Wenzel, König von Böhmen, war zornig. Sein Hofkanzler Johannes von Jentzenstein, Erzbischof von Prag, propagierte immer nachdrücklicher ein asketisches Leben und verteidigte die Rechte der Kirche gegenüber der Krone. 1384 verlor er schließlich sein Amt als Hofkanzler. Des Königs Zorn galt zudem dessen Generalvikar, Johann von Nepomuk. Am 20. März 1393 ließ Wenzel den Geistlichen gefangen nehmen. Eigenhändig, so ist überliefert, soll er ihn mit Pechfackeln gefoltert, durch die Straßen und Gassen Prags gezerrt und schließlich mit gefesselten Händen und Füßen von der Karlsbrücke in die Moldau gestoßen haben. Der äußere Anlass für die Ermordung Nepomuks scheint unter anderem die Einsetzung eines dem König nicht genehmen Abtes im Kloster Kladrau gewesen zu sein.

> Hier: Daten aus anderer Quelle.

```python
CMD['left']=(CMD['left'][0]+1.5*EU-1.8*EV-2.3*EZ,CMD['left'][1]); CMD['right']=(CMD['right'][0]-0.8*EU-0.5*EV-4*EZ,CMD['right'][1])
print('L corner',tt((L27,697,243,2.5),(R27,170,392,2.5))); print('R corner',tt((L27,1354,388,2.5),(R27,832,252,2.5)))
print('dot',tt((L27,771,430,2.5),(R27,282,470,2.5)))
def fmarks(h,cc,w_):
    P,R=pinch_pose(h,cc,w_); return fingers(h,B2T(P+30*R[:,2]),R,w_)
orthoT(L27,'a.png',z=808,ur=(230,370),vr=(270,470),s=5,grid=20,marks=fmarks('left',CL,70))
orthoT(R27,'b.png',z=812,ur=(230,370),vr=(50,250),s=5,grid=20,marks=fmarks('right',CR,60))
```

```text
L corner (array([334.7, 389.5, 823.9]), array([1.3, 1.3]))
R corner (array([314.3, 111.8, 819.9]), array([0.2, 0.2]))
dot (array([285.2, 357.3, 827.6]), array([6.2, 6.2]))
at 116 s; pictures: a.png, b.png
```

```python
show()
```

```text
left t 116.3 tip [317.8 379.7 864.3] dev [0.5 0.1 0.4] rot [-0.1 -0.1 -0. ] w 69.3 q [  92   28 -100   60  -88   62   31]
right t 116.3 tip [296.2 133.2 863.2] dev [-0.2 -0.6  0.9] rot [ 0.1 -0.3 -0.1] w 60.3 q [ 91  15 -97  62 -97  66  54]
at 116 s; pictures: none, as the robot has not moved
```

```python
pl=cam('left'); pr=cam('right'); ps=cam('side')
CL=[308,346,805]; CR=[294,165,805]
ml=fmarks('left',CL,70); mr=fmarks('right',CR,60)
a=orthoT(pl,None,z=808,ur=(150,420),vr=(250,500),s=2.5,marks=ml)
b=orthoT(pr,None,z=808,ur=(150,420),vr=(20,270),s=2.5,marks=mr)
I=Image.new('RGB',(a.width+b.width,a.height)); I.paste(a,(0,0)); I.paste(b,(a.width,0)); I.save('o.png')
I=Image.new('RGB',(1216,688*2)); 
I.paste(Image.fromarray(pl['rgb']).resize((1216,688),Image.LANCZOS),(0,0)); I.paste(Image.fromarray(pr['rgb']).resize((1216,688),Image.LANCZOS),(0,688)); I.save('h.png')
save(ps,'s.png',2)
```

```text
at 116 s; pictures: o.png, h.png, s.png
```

Wenzels Geheiß zum Stillschweigen über die äußeren Umstände der grausamen Tat führte schnell zur Legendenbildung. Nepomuk war der Beichtvater von Wenzels Gemahlin Sophie von Bayern gewesen. Der König habe vergeblich versucht, Nepomuk über Sophie auszufragen. Dessen standhaftes Eintreten für das Beichtgeheimnis sei das Motiv für seine Ermordung gewesen. Im Zug des wachsenden Kultes um den im Prager Veitsdom beigesetzten Nepomuk erfolgte im Jahr 1729 die Heiligsprechung. Als „Märtyrer des Beichtgeheimnisses“ und Schutzpatron von Böhmen wird er bis heute verehrt.